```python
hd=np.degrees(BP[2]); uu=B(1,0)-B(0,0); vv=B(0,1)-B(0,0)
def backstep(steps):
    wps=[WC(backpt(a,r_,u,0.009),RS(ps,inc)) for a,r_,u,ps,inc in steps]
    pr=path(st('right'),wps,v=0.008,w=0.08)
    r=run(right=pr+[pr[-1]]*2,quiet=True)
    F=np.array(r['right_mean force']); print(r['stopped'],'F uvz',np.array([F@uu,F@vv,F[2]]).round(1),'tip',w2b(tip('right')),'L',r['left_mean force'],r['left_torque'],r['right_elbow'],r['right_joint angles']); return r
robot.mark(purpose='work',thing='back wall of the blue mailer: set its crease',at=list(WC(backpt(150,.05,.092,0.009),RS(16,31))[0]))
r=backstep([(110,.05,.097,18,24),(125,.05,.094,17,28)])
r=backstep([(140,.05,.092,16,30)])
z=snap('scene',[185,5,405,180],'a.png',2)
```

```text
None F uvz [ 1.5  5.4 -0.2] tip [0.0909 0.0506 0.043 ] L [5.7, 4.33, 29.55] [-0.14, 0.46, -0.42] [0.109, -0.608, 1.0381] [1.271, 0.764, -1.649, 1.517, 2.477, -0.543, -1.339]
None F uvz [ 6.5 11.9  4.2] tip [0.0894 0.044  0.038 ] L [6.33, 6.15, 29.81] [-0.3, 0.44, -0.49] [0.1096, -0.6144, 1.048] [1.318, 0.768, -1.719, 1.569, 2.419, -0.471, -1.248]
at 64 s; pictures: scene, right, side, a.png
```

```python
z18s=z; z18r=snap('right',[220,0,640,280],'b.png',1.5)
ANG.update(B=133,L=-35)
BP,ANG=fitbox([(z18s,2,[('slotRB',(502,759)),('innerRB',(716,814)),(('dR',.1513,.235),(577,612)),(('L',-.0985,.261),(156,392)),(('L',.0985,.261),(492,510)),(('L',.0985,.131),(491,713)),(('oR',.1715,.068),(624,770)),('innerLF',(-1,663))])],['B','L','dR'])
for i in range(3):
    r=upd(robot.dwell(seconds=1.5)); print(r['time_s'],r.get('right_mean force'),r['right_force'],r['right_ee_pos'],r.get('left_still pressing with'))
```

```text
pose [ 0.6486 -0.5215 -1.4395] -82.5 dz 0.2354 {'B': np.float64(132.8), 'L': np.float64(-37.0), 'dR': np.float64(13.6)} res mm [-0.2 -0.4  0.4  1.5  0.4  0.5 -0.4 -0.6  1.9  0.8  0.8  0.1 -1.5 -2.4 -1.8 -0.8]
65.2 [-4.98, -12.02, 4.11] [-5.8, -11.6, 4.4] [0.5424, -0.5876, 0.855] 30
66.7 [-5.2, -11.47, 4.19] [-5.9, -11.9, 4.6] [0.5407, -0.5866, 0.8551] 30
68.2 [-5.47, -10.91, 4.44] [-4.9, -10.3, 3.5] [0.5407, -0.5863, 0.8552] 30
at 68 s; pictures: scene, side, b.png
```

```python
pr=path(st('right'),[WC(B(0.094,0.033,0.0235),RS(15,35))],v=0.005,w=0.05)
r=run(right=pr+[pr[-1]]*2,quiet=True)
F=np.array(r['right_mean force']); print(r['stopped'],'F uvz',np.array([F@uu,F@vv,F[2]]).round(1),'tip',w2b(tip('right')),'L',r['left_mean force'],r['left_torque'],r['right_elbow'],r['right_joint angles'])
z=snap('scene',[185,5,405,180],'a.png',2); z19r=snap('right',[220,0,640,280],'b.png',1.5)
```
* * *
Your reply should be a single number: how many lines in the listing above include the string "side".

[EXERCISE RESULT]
2